The Campaign for Literary Arts was the largest capital campaign for our 40-year-old organization, raising $22.5 million in support of a new permanent headquarters and the future Ursula K. Le Guin Writers Residency. Literary Arts announced the successful completion of the campaign in February 2025 after launching the public phase of the campaign in April 2024.

The new Literary Arts headquarters, located in Portland’s Central Eastside Industrial District, opened in December 2024, and is a vibrant hub for the community, with a main floor independent bookstore, classrooms for workshops and seminars, a podcast studio, staff offices, flexible event space, and a café coming soon.
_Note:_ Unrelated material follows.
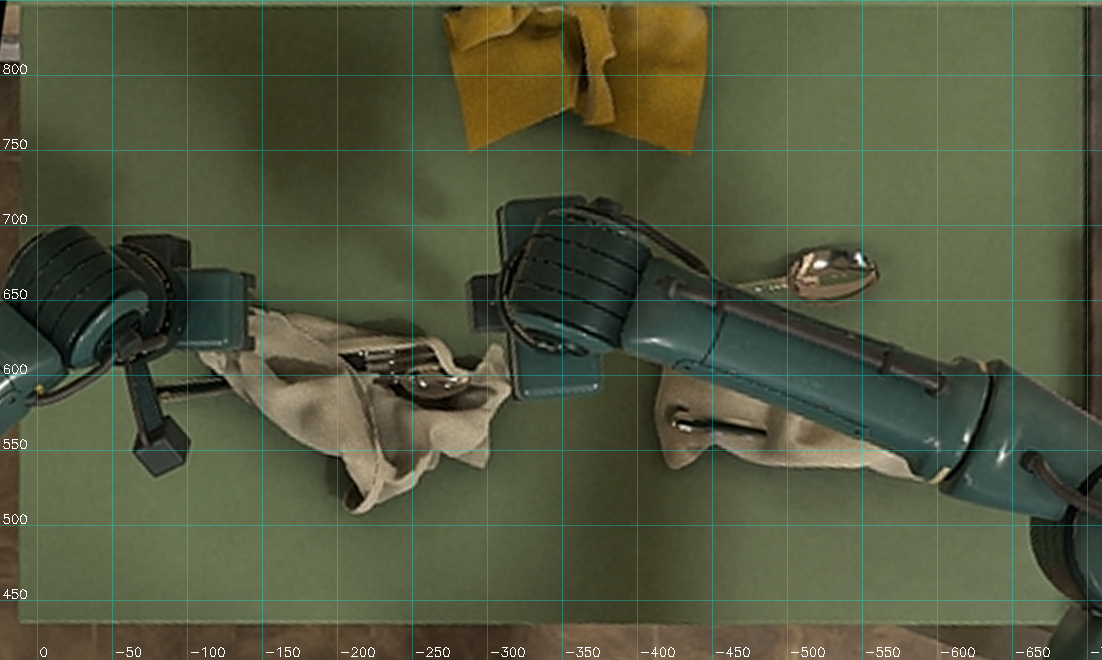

The historic building, renovated pro bono by partners Bora Architecture & Interiors and Edlen & Company, is named The Susan Hammer Center at Literary Arts after a transformative $3 million gift from the Susan Hammer estate that allowed for Literary Arts to purchase the building in cash.
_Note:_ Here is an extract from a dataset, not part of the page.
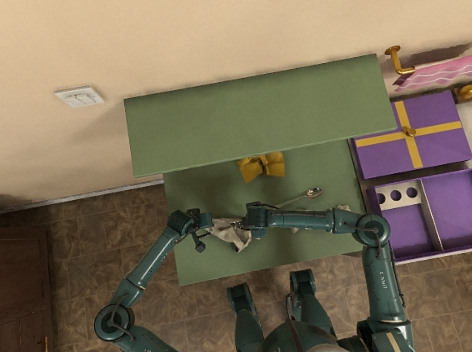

“Creating an inclusive and welcoming center for our community, where people can gather to tell and hear stories and exchange ideas freely, has long been our dream. Susan’s gift, and the generosity of many other donors, enabled us to purchase the building outright, continuing our investment in Portland, a city that has been our home for four decades.” — Andrew Proctor, executive director of Literary Arts. “

The Campaign for Literary Arts drew support from a diverse range of individual donors, foundations, state and local government, and corporate sponsors whose generosity will help to sustain Literary Arts’ core mission to engage readers and writers of all ages, for decades to come. In addition to Bora Architecture & Interiors, Edlen & Company, and the Susan Hammer estate, other key contributors include Ginnie Cooper and Rick Bauman, Joan Cirillo and Roger Cooke, Jan and Steve Oliva, Theodore and Nancy Downes-Le Guin, Josie G. Mendoza and Hugh Mackworth, The Standard, and Priscilla Bernard Wieden, in memory of Dan Wieden. Individual community members contributed to the campaign, with 57% of the gifts received under $1,000 and an average gift of $245.
Throughout the process, Literary Arts committed to ensuring its campaign and the building of its new space reflected its existing equity framework, and that its new headquarters expressed those values in the physical space. As a result of its commitment to environmental, design, and economic justice goals, 35% of total capital project spending went to BIPOC owned firms, with an additional 15% going to minority, women-owned, and emerging small businesses. Additionally, the project removed all fossil fuels from the historic building, investing in an all-electric system with rooftop solar panels to be installed.

In addition to the organization’s new permanent headquarters, the campaign will fund the new Ursula K. Le Guin Writers Residency in the former home of one of Portland’s most celebrated literary figures. The residency will provide writers with an opportunity to focus on their craft in a calm, supportive environment. The residency is open to writers of all genres with a mission to cultivate diverse voices in the literary world, just as Le Guin did throughout her life.
It’s fitting that we launched this new chapter as we celebrated our 40th anniversary because it would not be possible without the visionaries and leaders that helped establish and grow Literary Arts over the past four decades.
Read The Campaign for Literary Arts Case for Support:
Literary Arts was primarily established in the years between 1984 and 1994 (see pages 9–10 of our Case for Support). It was a time when our region was not known as a cultural center or a community with the global outlook it has today. The work to establish Portland Arts & Lectures and the Oregon Institute of Literary Arts was visionary because these organizations helped create a new identity for us, an identity deeply invested in stories, ideas, and the people who dream them up. This work, alongside the work of other cultural organizations, is what opened the doors of possibility for a community to imagine a new future at a time when we were reeling from industrial collapse.
Today, the same opportunity is before us. The answers to our many challenges we face will be found in the stories we tell, the ideas we share, in the artists and visionaries we choose to listen to and honor. The Campaign for Literary Arts is a $22.5M investment to create new space for our community to dream, and imagine our future, to get informed, to connect, and to be engaged by stories from around the globe right here at home in Portland, OR.